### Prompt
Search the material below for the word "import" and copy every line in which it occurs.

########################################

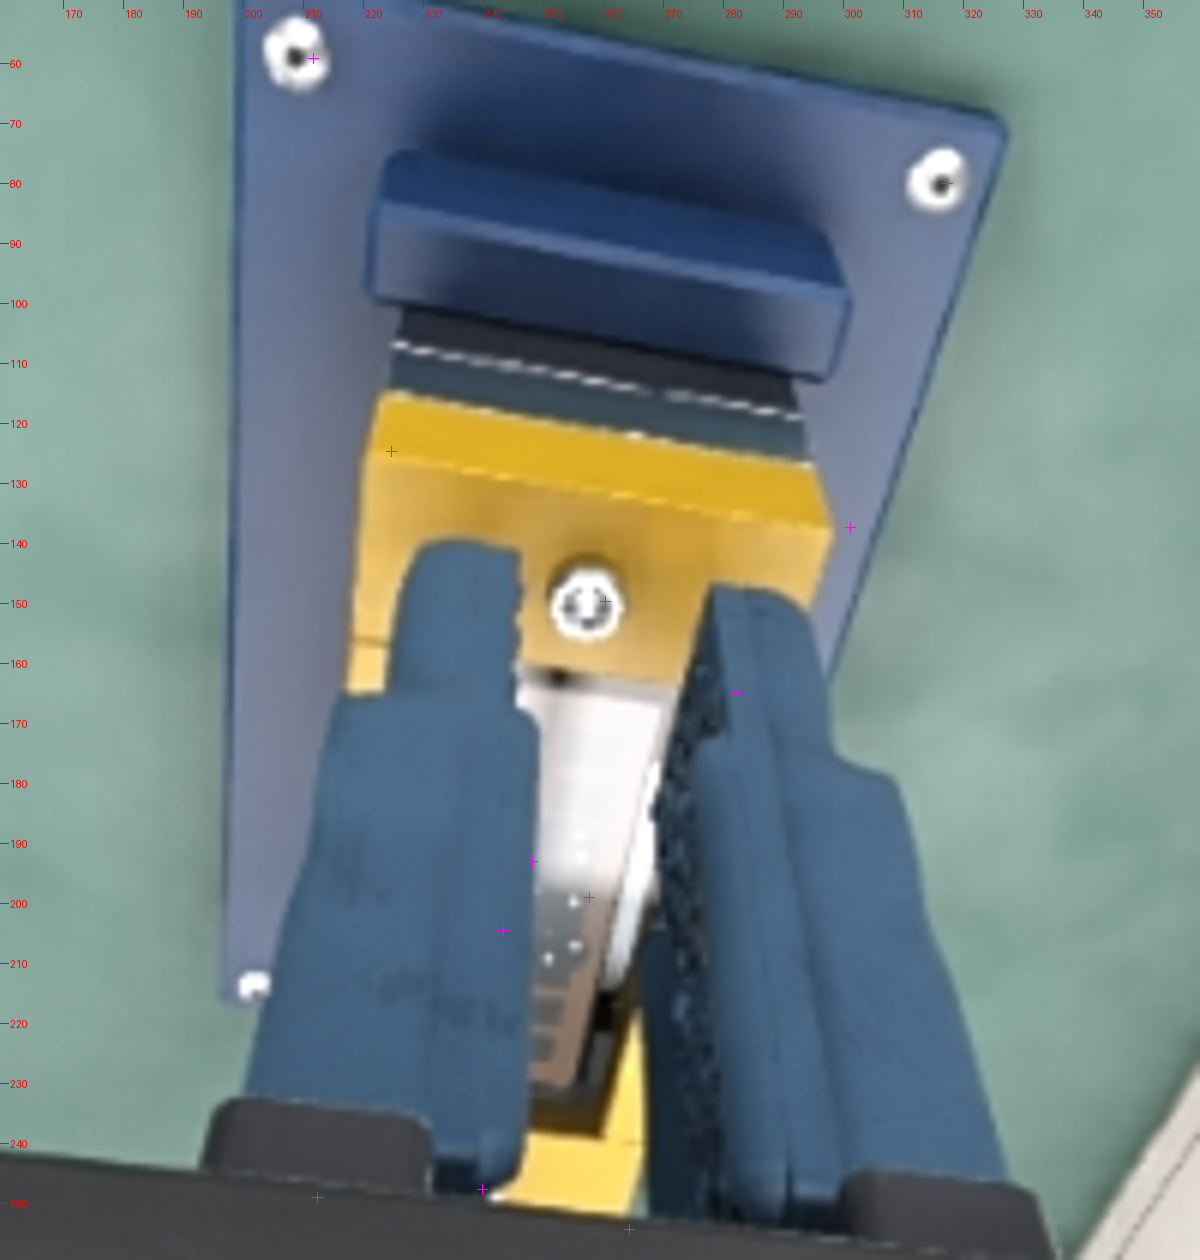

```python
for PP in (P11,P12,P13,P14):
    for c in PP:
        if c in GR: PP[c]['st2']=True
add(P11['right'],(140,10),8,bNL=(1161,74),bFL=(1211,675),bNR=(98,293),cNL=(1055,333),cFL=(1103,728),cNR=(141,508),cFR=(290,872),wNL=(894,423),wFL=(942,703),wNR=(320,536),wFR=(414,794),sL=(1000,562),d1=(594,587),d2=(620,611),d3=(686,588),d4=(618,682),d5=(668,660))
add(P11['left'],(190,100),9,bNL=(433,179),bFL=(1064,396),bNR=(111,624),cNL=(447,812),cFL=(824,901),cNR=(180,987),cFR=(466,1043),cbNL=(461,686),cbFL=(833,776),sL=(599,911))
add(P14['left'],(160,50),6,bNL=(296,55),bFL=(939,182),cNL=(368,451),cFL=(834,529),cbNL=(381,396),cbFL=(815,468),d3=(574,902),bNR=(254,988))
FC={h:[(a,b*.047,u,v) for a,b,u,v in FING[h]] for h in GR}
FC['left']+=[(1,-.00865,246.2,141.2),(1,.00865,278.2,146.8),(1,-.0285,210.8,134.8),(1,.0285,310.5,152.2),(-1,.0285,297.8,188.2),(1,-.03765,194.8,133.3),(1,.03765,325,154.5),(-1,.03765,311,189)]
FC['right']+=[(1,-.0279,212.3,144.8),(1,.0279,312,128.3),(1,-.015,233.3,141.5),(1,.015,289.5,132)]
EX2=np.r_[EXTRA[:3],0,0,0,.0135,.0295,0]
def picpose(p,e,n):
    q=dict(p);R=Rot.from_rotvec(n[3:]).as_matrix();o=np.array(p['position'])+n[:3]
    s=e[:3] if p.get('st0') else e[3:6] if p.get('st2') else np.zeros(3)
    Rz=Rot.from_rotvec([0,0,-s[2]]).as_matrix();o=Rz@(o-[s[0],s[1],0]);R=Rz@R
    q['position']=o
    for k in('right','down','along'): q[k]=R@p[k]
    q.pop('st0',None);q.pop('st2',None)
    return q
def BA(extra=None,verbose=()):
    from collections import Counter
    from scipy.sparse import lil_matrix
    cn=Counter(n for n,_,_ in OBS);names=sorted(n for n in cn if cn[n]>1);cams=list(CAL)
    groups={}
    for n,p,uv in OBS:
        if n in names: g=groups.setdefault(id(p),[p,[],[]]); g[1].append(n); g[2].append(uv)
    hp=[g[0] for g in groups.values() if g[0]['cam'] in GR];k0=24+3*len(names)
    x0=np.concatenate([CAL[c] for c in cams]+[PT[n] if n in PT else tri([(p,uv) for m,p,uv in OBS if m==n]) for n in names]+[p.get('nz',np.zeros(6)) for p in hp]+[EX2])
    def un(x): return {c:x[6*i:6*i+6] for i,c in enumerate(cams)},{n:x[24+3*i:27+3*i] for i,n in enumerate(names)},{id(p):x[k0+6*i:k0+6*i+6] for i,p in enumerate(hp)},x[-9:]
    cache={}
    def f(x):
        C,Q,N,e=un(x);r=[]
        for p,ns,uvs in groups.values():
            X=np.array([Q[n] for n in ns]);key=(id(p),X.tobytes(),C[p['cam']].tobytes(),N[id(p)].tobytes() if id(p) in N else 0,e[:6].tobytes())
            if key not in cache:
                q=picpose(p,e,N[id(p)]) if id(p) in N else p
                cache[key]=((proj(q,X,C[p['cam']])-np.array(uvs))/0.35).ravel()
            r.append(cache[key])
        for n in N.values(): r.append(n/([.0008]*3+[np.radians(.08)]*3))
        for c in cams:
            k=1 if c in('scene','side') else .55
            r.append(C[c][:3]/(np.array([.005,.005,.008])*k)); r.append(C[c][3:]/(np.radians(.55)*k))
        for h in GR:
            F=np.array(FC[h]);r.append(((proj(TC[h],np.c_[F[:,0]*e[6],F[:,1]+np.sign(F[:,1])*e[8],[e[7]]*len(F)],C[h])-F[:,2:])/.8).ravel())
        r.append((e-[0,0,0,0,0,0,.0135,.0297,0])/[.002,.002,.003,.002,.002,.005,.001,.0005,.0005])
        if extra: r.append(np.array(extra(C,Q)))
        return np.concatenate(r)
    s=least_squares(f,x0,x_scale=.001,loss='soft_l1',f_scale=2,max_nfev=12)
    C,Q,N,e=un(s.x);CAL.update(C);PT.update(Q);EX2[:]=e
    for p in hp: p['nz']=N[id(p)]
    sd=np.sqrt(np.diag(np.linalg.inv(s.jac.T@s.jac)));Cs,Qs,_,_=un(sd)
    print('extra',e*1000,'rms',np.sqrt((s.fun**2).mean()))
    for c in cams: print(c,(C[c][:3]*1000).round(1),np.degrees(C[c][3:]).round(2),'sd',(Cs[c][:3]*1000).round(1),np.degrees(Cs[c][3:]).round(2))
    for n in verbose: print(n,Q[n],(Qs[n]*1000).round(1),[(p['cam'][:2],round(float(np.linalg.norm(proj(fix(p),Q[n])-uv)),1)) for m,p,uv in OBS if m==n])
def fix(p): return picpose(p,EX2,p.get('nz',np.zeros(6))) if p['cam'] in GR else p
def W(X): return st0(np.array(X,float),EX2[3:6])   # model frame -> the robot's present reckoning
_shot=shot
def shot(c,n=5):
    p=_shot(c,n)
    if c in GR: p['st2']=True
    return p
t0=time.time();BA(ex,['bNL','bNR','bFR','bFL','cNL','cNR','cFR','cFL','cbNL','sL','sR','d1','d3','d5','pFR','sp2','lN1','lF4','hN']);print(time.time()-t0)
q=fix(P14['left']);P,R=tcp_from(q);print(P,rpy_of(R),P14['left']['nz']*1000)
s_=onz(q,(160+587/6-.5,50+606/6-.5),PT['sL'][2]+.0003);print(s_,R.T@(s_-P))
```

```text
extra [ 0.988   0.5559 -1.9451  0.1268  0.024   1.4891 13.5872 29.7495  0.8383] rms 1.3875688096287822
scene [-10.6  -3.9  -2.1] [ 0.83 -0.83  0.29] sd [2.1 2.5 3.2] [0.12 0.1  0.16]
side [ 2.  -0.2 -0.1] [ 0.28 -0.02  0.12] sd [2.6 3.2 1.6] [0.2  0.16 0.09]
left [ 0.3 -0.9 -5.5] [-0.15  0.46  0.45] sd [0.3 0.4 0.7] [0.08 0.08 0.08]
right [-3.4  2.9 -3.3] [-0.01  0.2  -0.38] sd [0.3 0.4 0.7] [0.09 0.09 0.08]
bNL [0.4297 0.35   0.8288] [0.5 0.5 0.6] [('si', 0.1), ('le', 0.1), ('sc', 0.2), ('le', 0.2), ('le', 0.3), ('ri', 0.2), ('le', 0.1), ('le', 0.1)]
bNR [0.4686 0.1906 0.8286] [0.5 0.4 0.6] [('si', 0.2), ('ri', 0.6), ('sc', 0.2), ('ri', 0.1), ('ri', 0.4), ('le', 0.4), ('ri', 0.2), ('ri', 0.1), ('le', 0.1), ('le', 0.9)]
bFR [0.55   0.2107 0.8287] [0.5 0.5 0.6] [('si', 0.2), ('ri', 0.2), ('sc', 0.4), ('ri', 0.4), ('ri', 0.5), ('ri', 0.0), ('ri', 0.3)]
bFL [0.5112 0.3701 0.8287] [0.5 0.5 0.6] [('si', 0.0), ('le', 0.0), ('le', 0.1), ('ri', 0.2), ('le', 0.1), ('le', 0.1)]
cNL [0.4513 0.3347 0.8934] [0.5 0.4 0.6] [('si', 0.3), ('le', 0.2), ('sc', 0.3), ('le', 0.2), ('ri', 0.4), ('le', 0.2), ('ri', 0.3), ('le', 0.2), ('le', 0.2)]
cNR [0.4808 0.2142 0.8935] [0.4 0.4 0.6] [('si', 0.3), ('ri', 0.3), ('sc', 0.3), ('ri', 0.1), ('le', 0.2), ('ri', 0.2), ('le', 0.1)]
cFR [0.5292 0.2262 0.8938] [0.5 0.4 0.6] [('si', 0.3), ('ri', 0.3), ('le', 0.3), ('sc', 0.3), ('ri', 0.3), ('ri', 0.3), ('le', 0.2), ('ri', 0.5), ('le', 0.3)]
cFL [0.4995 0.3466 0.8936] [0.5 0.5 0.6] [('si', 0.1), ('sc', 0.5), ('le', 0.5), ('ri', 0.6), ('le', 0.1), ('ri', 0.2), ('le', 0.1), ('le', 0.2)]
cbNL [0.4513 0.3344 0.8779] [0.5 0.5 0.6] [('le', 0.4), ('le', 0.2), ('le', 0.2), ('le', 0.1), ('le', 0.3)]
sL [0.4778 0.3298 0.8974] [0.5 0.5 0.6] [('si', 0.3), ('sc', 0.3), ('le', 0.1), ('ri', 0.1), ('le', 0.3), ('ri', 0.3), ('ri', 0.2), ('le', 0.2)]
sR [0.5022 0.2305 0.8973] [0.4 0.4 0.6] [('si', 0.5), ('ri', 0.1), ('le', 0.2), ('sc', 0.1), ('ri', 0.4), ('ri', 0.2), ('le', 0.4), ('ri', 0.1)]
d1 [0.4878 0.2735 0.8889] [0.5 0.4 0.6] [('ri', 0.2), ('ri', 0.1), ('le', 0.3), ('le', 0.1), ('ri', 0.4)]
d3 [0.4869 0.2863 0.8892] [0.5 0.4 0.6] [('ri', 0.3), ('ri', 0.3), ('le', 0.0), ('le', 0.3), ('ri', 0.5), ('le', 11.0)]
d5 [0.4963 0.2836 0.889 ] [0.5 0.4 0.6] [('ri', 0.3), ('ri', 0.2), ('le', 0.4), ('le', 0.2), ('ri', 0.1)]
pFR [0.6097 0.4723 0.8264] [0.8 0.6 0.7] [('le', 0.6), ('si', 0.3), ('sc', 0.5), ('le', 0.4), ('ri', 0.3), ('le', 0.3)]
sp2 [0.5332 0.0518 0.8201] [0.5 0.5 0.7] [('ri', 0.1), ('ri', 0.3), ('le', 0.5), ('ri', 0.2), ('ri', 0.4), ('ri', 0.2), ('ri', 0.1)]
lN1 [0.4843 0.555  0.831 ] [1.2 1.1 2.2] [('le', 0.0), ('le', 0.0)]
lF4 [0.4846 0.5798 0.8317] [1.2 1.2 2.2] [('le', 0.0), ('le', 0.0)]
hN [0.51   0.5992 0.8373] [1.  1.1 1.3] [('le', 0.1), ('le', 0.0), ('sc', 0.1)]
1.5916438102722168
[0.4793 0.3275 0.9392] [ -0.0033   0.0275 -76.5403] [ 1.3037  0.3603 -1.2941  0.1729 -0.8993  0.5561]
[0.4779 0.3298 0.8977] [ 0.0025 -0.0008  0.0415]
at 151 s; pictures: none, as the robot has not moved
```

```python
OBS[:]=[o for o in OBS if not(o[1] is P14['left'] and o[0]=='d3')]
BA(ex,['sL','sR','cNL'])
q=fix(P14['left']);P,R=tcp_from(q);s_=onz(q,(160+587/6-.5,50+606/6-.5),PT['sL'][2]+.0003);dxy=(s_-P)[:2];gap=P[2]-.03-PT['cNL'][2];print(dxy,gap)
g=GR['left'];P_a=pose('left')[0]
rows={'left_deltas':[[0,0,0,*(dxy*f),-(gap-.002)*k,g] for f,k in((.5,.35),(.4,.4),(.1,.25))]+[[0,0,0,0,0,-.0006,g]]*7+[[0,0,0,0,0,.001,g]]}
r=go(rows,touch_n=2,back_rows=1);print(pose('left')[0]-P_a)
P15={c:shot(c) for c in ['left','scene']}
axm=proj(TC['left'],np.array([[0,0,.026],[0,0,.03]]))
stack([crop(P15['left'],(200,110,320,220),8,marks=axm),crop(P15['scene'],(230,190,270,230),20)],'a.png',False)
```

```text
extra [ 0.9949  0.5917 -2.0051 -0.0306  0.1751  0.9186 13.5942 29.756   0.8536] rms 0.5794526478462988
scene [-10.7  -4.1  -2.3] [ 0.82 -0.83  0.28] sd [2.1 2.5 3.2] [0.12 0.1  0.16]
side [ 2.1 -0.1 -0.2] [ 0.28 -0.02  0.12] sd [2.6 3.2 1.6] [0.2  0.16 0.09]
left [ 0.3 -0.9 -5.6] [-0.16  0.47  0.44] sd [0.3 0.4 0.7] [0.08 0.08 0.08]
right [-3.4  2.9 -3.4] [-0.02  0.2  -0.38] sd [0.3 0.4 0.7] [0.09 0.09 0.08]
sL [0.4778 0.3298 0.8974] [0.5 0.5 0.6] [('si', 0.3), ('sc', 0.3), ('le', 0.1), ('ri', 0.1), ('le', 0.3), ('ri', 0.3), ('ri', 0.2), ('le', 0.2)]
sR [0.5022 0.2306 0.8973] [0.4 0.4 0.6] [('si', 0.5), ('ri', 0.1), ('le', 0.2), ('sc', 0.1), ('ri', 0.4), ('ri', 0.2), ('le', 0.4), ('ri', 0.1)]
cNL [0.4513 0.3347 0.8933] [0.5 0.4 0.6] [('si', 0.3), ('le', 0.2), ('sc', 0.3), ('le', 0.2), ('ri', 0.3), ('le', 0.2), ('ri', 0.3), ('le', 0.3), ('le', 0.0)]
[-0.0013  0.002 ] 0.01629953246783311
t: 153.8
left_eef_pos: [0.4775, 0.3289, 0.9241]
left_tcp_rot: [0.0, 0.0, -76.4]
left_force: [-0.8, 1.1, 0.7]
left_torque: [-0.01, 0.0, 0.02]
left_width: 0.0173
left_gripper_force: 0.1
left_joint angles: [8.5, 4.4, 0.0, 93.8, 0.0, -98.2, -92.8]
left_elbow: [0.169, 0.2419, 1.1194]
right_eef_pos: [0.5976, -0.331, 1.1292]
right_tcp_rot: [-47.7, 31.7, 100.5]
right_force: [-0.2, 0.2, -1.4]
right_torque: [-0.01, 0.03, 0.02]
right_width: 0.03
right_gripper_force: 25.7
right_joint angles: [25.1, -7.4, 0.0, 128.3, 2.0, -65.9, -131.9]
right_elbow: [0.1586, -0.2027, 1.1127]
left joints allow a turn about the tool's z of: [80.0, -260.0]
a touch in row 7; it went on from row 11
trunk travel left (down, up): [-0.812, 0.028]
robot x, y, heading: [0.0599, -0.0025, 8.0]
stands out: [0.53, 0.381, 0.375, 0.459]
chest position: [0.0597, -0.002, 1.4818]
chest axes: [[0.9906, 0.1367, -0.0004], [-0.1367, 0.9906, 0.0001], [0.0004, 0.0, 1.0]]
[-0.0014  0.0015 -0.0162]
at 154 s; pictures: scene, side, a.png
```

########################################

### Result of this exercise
    from collections import Counter
    from scipy.sparse import lil_matrix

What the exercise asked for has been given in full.